I’ll probably have to settle for pixels or paper and ink, but I’d like to install in neon over my desk the questions you posted in italics.
Back to work.
Well, neon may be a bit too much but you can print out those prompts and stick ’em on the wall, yes?
Wonderful reflection, Don. “Our world does not stay the same. It never does. If powerlessness is our premise, then change is our story’s promise.”
I’m reading Canticle for Leibowitz and how beautifully it points to this theme of change. But it also points to the eternal things that do not change. I loved how monasteries are places where both knowledge and truth are preserved. Reminded me of another lovely book: How the Irish Saved Civilization.

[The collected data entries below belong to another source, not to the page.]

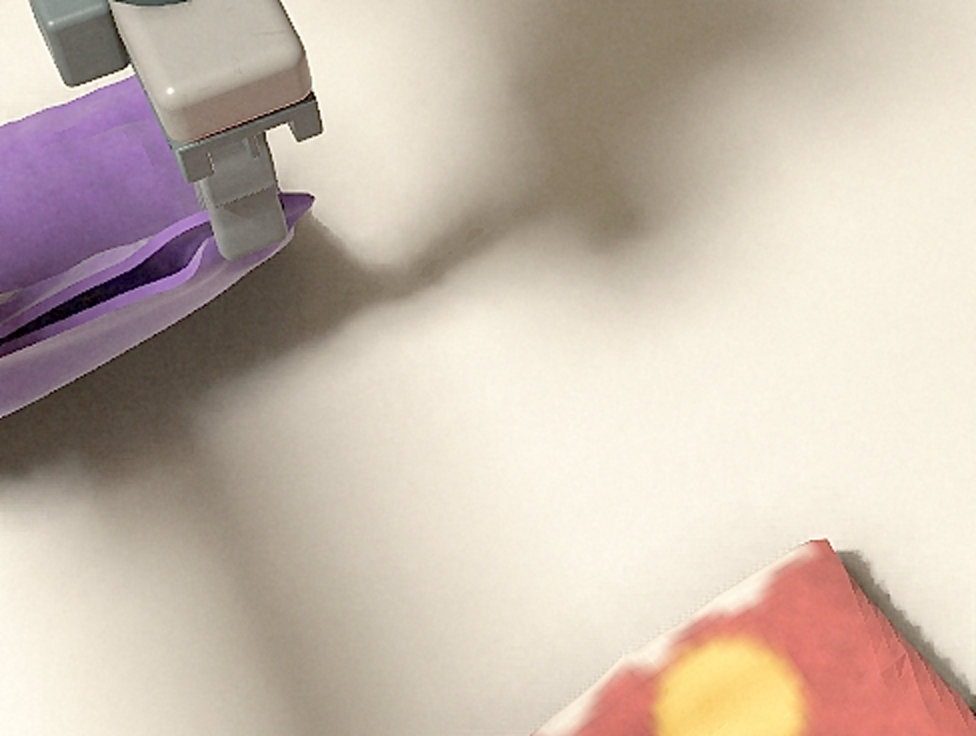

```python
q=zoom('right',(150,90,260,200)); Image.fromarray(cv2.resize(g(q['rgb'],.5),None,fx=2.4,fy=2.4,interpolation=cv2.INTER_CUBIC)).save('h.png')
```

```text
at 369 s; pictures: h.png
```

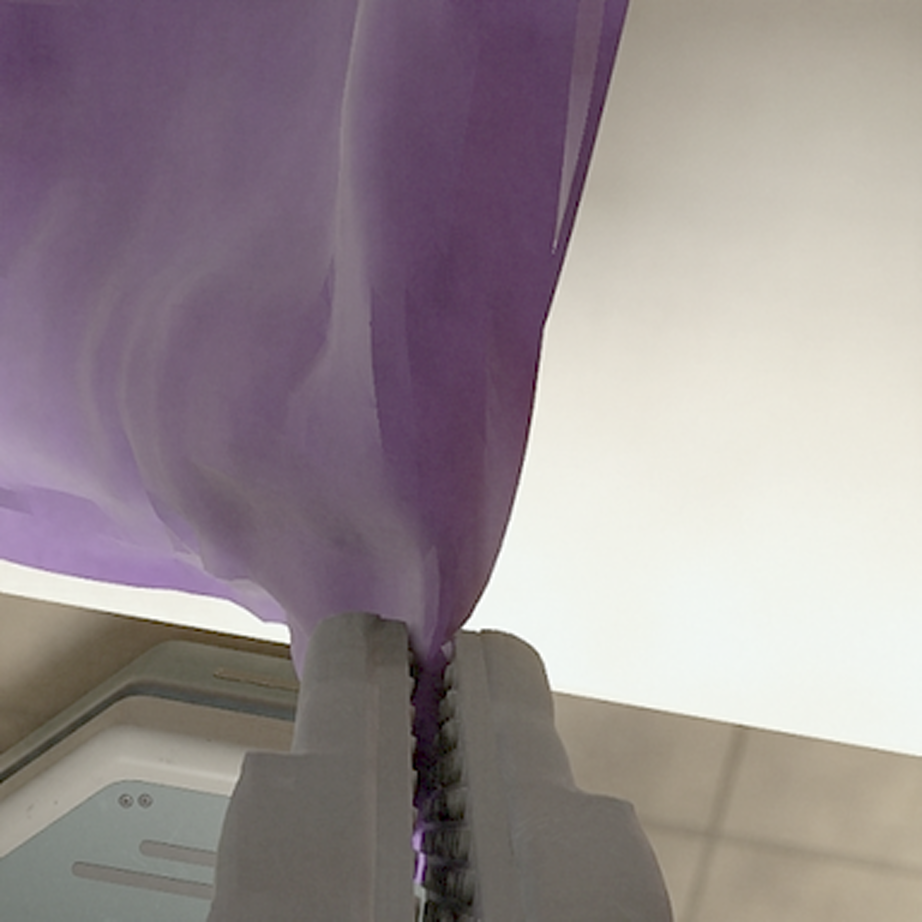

In my own WIP, when all is lost, my teenaged character discovers the true meaning of freedom, not doing whatever you want, but having the freedom to do the right thing.
Canticle for Leibowitz is one of the great SF stories. Heck, it’s great by any measure. Thanks for mentioning it.
Ah, the perfect and timely tough-love antidote to my fretting about how to write a story that matters in times like these. Thank you, Don, for reminding me that I am indeed NOT ready to wave the white flag of surrender (as either writer or citizen), and providing us all with insights about how to seize hold of despair and use it to push our stories forward.